退社時に広がり始めた雲が、深夜から雨を降らせ始めた。綾香は布団の中でまんじりともせず目を開けていた。雨が怖かった。雨音が、もっと大切な何かの音をかき消している気がしてならなかった。例えば、家中いたる所の蛇口が締まりきっておらず、水が出っぱなしになっている音とか。
確かめに行こうか。綾香は布団の中で寝返りを打つ。確かめに行ったって無駄だ。この強迫観念は何度蛇口を目で見たって、何度蛇口の下に掌をかざしたって、そんな事では消えやしない。理不尽な、あまりにも馬鹿げた不安である。綾香は背中を丸めて硬直し、不安に耐えた。背中と肩が痛く、休めている気がしない。
十分ほど耐え、やはり確かめに行こうと布団から抜け出す。
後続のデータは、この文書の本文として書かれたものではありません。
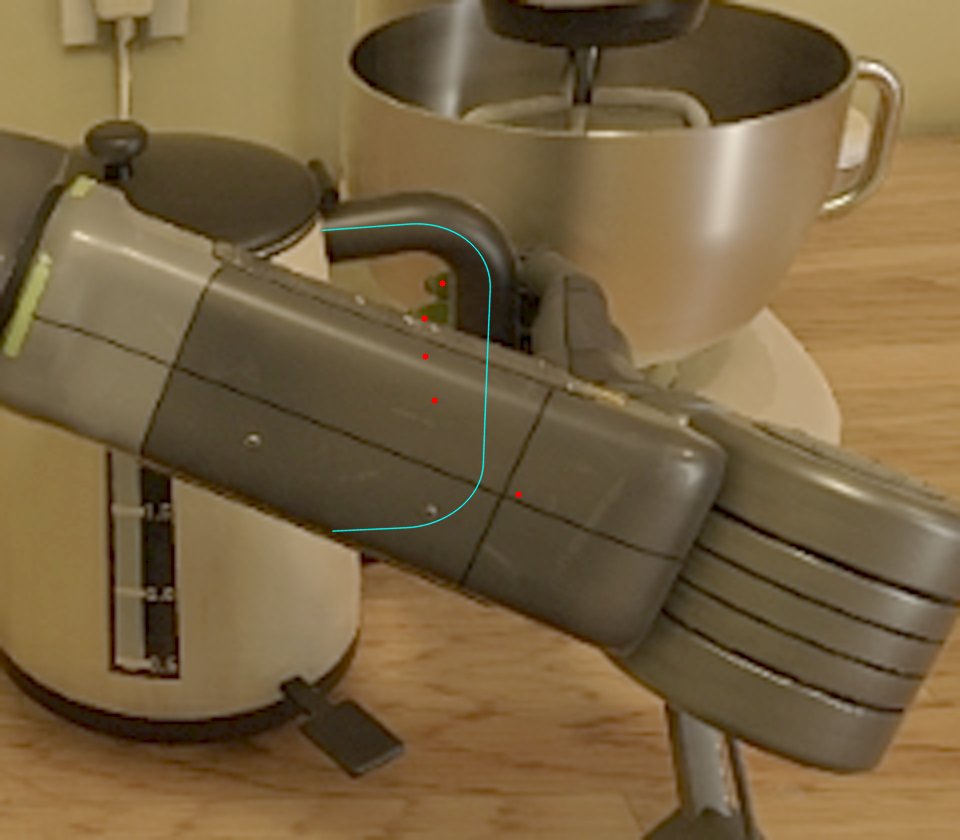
風呂場、洗面所、台所、トイレ、と水を使う場所全てを回り、蛇口の下に手を入れて、水が出ていない事を執拗に確かめた。それから、ガスの栓を確かめ、家じゅうの電気が消えている事を確かめた。玄関の鍵とチェーンが、そして全ての部屋の窓の鍵がかかっている事を確かめてから、体を冷蔵庫に押しつけて、戸が閉まっている事を確かめた。そうして水と火と電気と施錠に関する全ての不安が杞憂に過ぎなかった事を確かめると、夏布団に潜りこみ、扇風機のタイマー設定がオンになっている事を確かめ、一番最後に目覚まし時計のスイッチがオンになっている事を確かめた。
確認。確認。いつ頃からだろう。綾香は日常に関する様々な事に異常なほど不安を抱き、確認行為を執拗に繰り返さなければ生活できなくなっていた。朝は朝で、一度家を出た後鍵を確かめに駅から戻ってきて、そうしたら今度は水が、電気が、火のもとが、室内の施錠が、気になって仕方がなく、その確認を終えて駅に向かう途中、また施錠が気になって家に戻る。そんな自分でも下らないと思う行為を頻繁に繰り返していた。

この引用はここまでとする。